Enterprises must prepare for a world beyond globalization

The political situation is altering dramatically, and geopolitical equations are being realigned as countries such as China emerge with huge surpluses and increasingly are seen as the engines of the world economy, as opposed to the U.S. Evidence of this is also apparent in the way cross-border M&As have undergone a fundamental shift. Examples include Mittal Steel’s takeover of Arcelor in France to form ArcelorMittal and Tata’s purchase of Jaguar and Land Rover from Ford.

Strong economic forces also are at play, redrawing the world with a change in the sources of innovation. For example, China overtook the U.S. in the number of patents filed during 2007. There is also a reverse FDI of sorts, as we saw with the deluge of emerging-market sovereign wealth funds to bail out the U.S. financial system during the sub-prime mortgage crisis and even, to some extent, in the current expanded financial meltdown.

In the future, the ICT related activities of enterprises will be more closely linked to globalisation. You must understand how to exploit ICT globally and leverage support through the use of technology in global markets. The challenge for organisations is to reproduce their partnerships and IT capabilities in newer locations, which have different cultures and unfamiliar or significantly fragmented supply chain relationships.
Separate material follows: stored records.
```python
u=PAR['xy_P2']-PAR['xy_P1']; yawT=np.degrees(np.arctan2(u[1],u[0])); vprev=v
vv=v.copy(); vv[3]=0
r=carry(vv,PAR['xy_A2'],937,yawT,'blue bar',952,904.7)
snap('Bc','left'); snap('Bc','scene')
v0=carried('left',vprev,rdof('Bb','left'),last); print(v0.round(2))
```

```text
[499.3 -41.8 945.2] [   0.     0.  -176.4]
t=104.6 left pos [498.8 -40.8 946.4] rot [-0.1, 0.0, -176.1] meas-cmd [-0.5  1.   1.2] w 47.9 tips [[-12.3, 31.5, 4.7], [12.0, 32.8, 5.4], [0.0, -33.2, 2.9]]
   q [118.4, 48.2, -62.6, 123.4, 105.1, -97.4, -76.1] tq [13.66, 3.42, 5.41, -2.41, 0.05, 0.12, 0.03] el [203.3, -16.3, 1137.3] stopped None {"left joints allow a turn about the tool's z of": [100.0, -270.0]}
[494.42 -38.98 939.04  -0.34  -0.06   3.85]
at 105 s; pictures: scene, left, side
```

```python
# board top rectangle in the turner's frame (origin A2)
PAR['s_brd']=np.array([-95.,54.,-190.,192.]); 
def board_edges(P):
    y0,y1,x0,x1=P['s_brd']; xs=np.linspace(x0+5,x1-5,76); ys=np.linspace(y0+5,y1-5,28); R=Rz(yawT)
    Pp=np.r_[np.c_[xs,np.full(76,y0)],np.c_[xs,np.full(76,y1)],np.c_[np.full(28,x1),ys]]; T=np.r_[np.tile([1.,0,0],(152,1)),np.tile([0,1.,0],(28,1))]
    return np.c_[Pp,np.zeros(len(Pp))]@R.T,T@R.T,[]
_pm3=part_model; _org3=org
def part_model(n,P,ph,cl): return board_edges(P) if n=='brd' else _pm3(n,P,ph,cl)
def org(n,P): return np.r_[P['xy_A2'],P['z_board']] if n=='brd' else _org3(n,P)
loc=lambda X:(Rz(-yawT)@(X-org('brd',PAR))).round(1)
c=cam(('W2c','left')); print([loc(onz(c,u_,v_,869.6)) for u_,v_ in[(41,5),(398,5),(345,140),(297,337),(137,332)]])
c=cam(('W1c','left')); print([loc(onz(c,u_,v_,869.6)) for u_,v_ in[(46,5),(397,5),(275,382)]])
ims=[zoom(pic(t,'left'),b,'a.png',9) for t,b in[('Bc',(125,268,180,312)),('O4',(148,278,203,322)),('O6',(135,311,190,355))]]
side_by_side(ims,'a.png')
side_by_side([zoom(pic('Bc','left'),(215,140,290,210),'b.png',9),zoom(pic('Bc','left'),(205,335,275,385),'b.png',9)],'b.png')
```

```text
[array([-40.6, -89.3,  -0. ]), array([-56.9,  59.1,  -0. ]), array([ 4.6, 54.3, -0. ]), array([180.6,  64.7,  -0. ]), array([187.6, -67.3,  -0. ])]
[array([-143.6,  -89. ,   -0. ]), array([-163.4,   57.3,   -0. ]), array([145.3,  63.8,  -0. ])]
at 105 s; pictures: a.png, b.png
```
Huawei, a Chinese telecommunications industry multinational company, has 57% of its sales outside China, with a 15% market share in Asia and 9% in Latin America. Of the 1.2 billion new cellular-phone subscribers that are expected worldwide by 2010, 86% will be in developing nations. During the next decade, developing nations’ share of world gross domestic product is expected to grow from one-fifth to one-third, according to the World Bank.

These trends will continue to strengthen beyond the 2015 time frame from a macro-economic perspective as well. During the next two decades, BRIC nations alone will add to their populations some 225 million consumers who will earn at least $15,000 a year which is more than the combined populations of Germany and Japan. Emerging markets will comprise 69% of all new car sales by 2030, as compared with 26% in 2008.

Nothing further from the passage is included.